Thus, "if Kok can talk, Che B. can play mahjong" Please do not misinterpret this as saying that C can only happen when K happens. It only says that K happening or not may make a difference on how likely C is to happen. We can state exactly how likely as follows: 
With probability information In probability theory, the probability of any event E is written as P(E). If that event is bound to happen, P(E) has a value of 1. If that event is impossible, P(E) has a value of 0. In reality, most events fall somewhere in between - as may be expected, events that are as likely to happen as not to happen, like flipping a fair coin and getting heads, have a value of 0.5. E' refers to E not happening, such that P(E') = 1-P(E).
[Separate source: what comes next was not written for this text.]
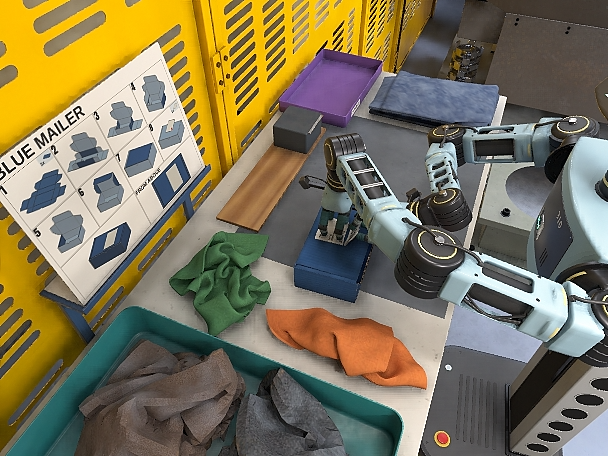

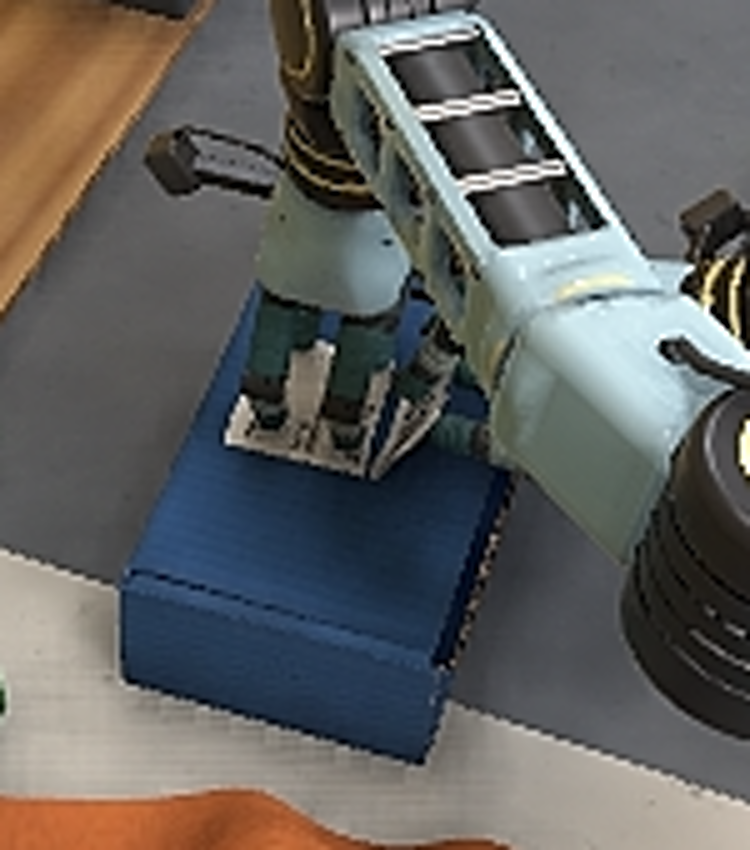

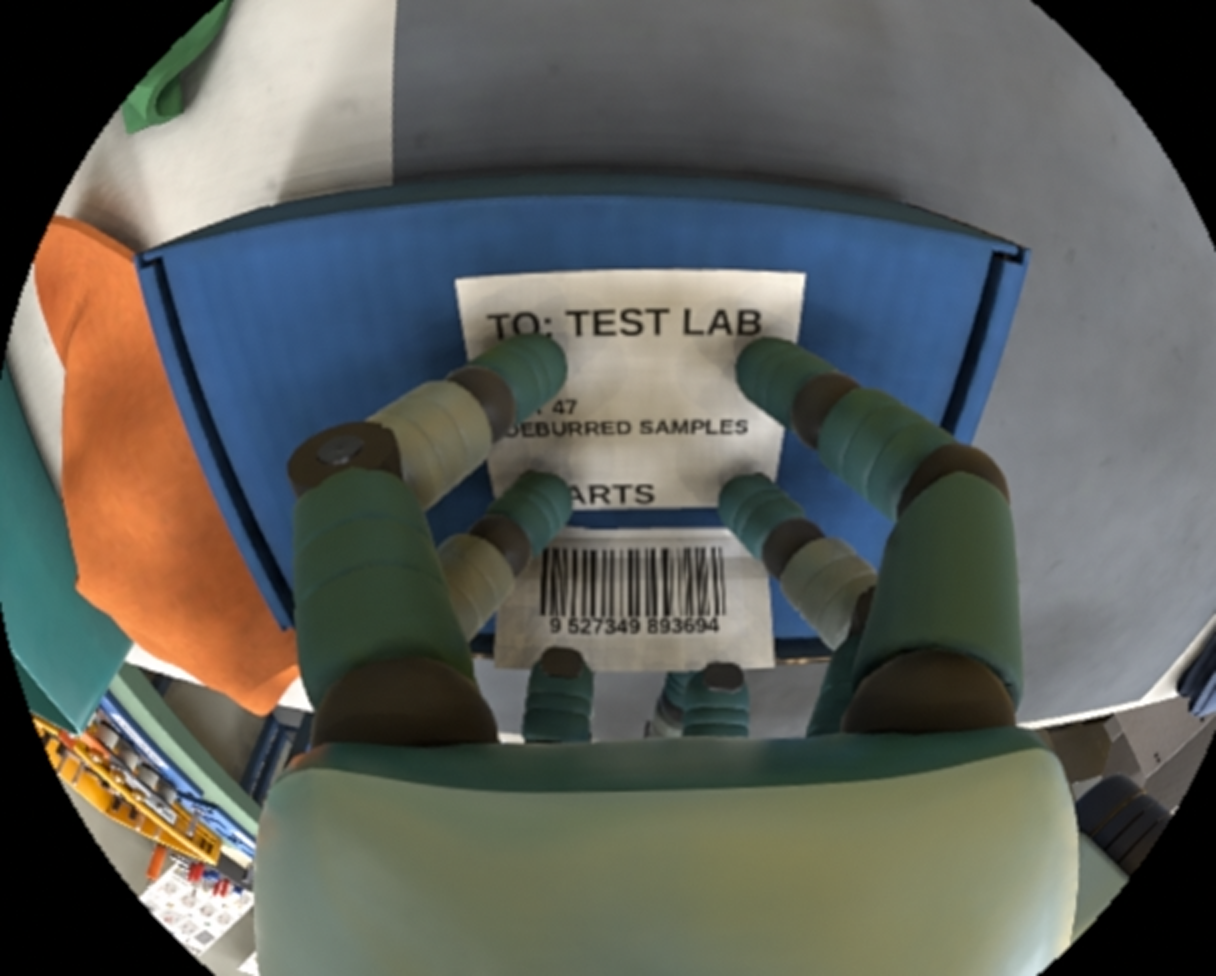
Finally, P(E|F) refers to the probability of E happening if F happens. So, from the above (very simple) Bayesian network, one can derive a number of results. Say that, without knowing if Kok has talked today, we want to estimate how likely Che B. is to go over for mahjong. The Bayesian network tells us that Kok has been known to be equally likely to talk as not to talk, so we can base our prediction on that and weigh our decision evenly on his having talked. In this case, P(C) is P(C|K)P(K) + P(C|K')P(K'), which may be translated as "the chance that Che B. plays mahjong, is equal to the [chance that Che B. plays mahjong given that Kok talks multiplied by the chance that Kok talks] plus the [chance that Che B. plays mahjong given that Kok does not talk multiplied by the chance that Kok does not talk]". Logical? So it is (0.5*0.9)+(0.5*0.01)=0.455. Now say that we know that Kok has talked today. Then we can ignore the possibility that he has not talked, and evaluate Che B.'s mahjong chances as 1*0.9 = 0.9 (i,e, 90%). We can even go backwards and compute the chance that Kok has talked depending on Che B. being observed to play mahjong. Intuitively, Che B. playing mahjong is a very strong hint that he has been asked by Kok; More rigorously, we can use Bayes' Rule to calculate the exact value for P(K|C) using P(C), P(K) and P(C|K), which turns out to be about 0.989 - this makes sense since we know that Che B. drops by uninvited only about 1% of the time. Yes, I know what you're probably thinking now - so what?! So let us say that whether a mahjong game actually happens depends on having sufficient players, who each have their own probabilities of turning up depending on Kok talking: 
Enter Ah Seng, Bunny and Dick ...And now they influence each other on whether to go or not - Ah Seng threatens Che B., Dick calls up Bunny, and Bunny is also notified by Che B. 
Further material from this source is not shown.